Going forwards, Professor Papadopoulos told Nursing Times that spiritual care needed to “become part of the automatic habits that healthcare professionals have”, so that no matter what the situation is, patients will be asked about their spiritual needs.
“Spirituality doesn’t need a special place or a special time,” she said. “If you know the importance of it, you do it while you do other things, you say in a nice word, or you ask a little question, or while you’re turning your patient… that kind of thing.”
She acknowledged that in some areas there had been an “attempt” to train nurses in this field, but it was not always necessarily transferring into practice.
“When a patient comes into hospital, nurses will assess the patient and ask, ‘can you eat, do you have pain, can you breathe’… [but] there is no where that the patient is assessed about their spiritual needs,” she added.
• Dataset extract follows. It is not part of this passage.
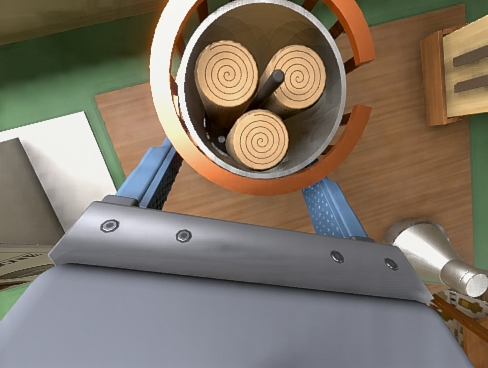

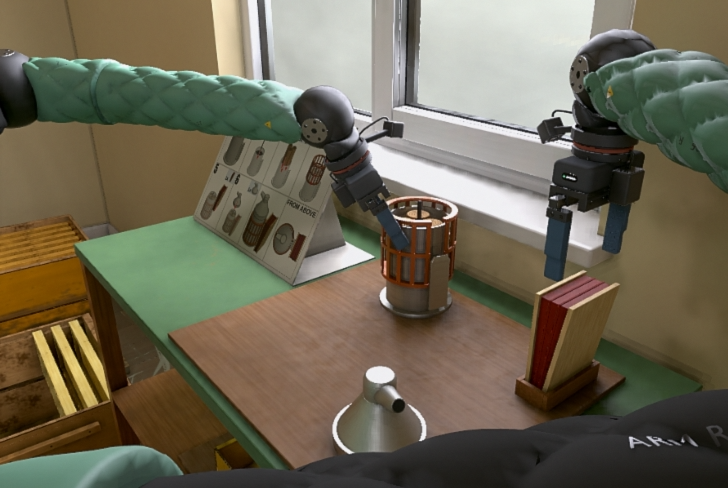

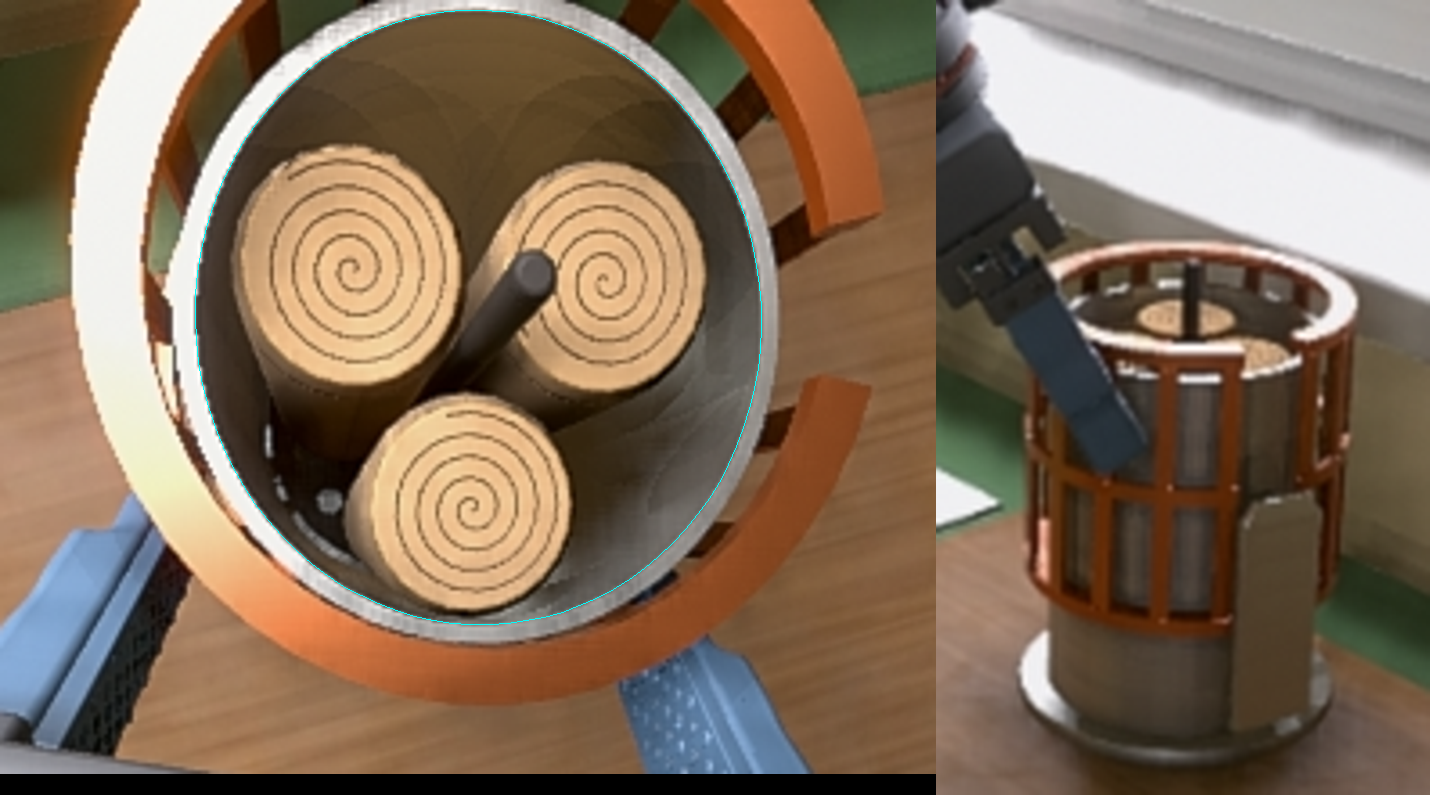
Chaplains had subsequently suggested nurses ask two or three simple questions around religion or spirituality to ensure this part of them was being acknowledged and cared for.
Almost all interviews said employers recognised that staff themselves also needed some form of “psycho-spiritual support” and areas for “contemplation and group discussions”, following the challenges and pressures of working during the pandemic.
Professor Papadopoulos recognised that some organisations had created garden areas and spaces where they could talk among themselves or with a chaplain.
However, while some trusts had as many as six chaplains supporting staff and patients, some did not have any because of Covid-19 restrictions, and so the provision of support available was mixed, she said.
Other recommendations for the national strategy suggested specific spiritual care and support protocols for staff in need of this type of care, such as those who become ill while providing care to patients, or who are working amid staffing shortages.
The study concludes by stating: “Catering for the spiritual needs of the affected population should be a key aspect of any emergency strategy, given the centrality of [spiritual care and support] in healthcare, which becomes both exceptionally important and challenging in circumstances of mass fear and death.”